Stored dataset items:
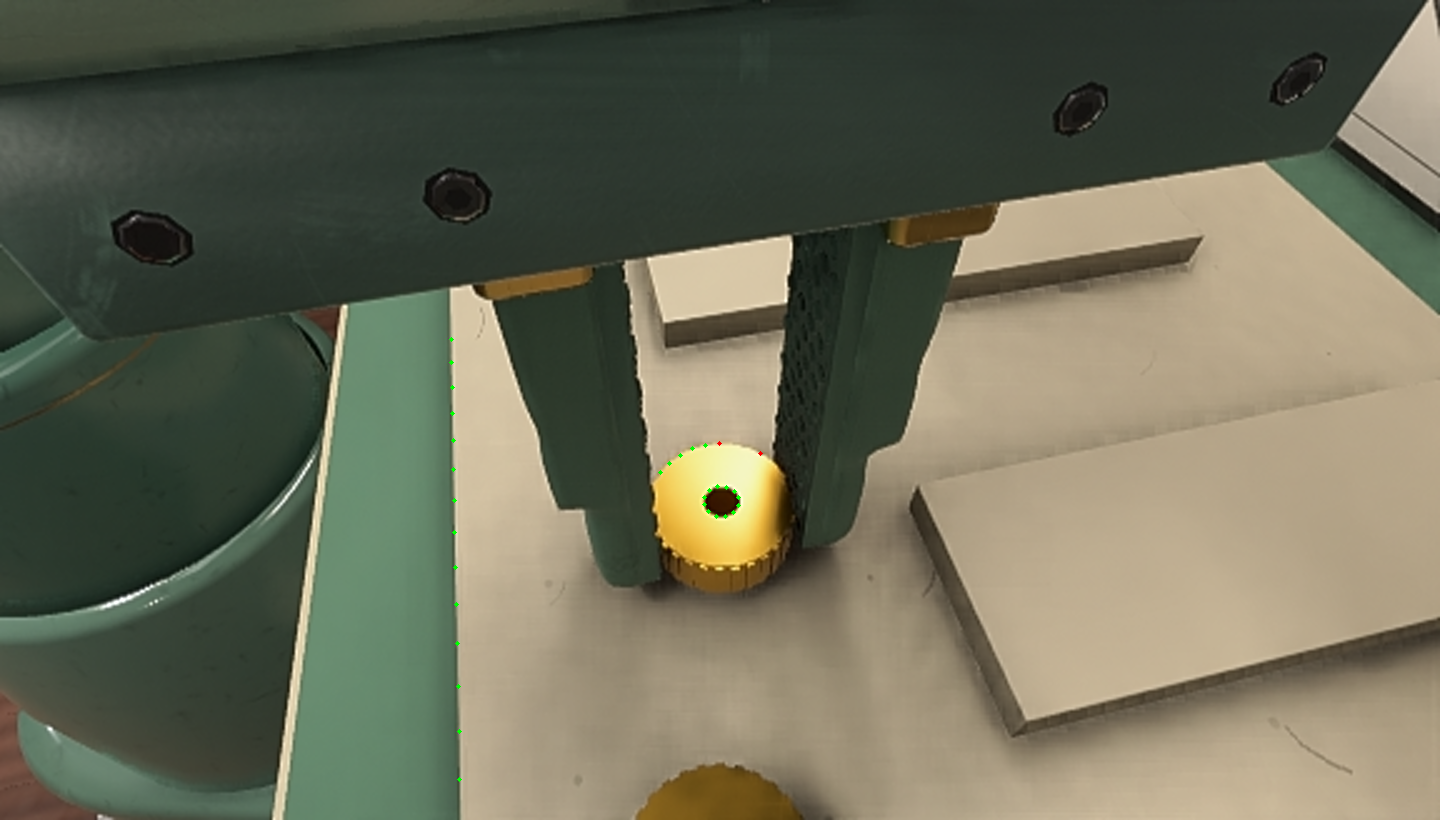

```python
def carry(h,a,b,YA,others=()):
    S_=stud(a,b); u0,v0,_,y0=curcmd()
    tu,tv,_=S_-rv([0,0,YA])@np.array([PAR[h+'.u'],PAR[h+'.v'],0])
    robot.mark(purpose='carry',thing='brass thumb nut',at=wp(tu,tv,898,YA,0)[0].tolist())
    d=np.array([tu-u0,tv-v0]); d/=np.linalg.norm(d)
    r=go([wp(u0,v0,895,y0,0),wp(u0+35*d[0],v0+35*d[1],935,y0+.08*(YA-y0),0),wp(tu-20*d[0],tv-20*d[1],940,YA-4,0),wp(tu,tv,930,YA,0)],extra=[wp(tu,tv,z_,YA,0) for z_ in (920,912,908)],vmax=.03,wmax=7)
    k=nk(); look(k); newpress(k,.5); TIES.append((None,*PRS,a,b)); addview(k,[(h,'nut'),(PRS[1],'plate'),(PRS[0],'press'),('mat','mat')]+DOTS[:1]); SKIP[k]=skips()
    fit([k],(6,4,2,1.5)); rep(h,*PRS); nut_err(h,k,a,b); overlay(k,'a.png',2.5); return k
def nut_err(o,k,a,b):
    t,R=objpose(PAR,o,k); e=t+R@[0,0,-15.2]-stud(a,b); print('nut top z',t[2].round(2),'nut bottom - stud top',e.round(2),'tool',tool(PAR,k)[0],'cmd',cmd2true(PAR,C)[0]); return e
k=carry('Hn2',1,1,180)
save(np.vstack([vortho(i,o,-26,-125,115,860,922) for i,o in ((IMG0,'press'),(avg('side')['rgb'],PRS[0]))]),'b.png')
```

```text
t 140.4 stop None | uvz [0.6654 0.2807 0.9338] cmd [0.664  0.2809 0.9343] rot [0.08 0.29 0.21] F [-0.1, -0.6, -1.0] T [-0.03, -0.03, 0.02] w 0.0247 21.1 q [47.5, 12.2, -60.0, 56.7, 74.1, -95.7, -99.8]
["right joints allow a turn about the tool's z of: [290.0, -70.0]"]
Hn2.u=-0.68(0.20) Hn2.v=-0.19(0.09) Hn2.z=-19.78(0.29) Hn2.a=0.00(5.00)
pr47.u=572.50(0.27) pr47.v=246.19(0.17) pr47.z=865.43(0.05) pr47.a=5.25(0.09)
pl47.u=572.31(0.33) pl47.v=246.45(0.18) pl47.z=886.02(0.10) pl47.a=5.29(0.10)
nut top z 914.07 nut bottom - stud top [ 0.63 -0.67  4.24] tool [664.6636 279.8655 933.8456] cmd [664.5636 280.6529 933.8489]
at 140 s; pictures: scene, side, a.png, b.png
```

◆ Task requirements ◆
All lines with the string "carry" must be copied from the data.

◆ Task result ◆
def carry(h,a,b,YA,others=()):
    robot.mark(purpose='carry',thing='brass thumb nut',at=wp(tu,tv,898,YA,0)[0].tolist())
k=carry('Hn2',1,1,180)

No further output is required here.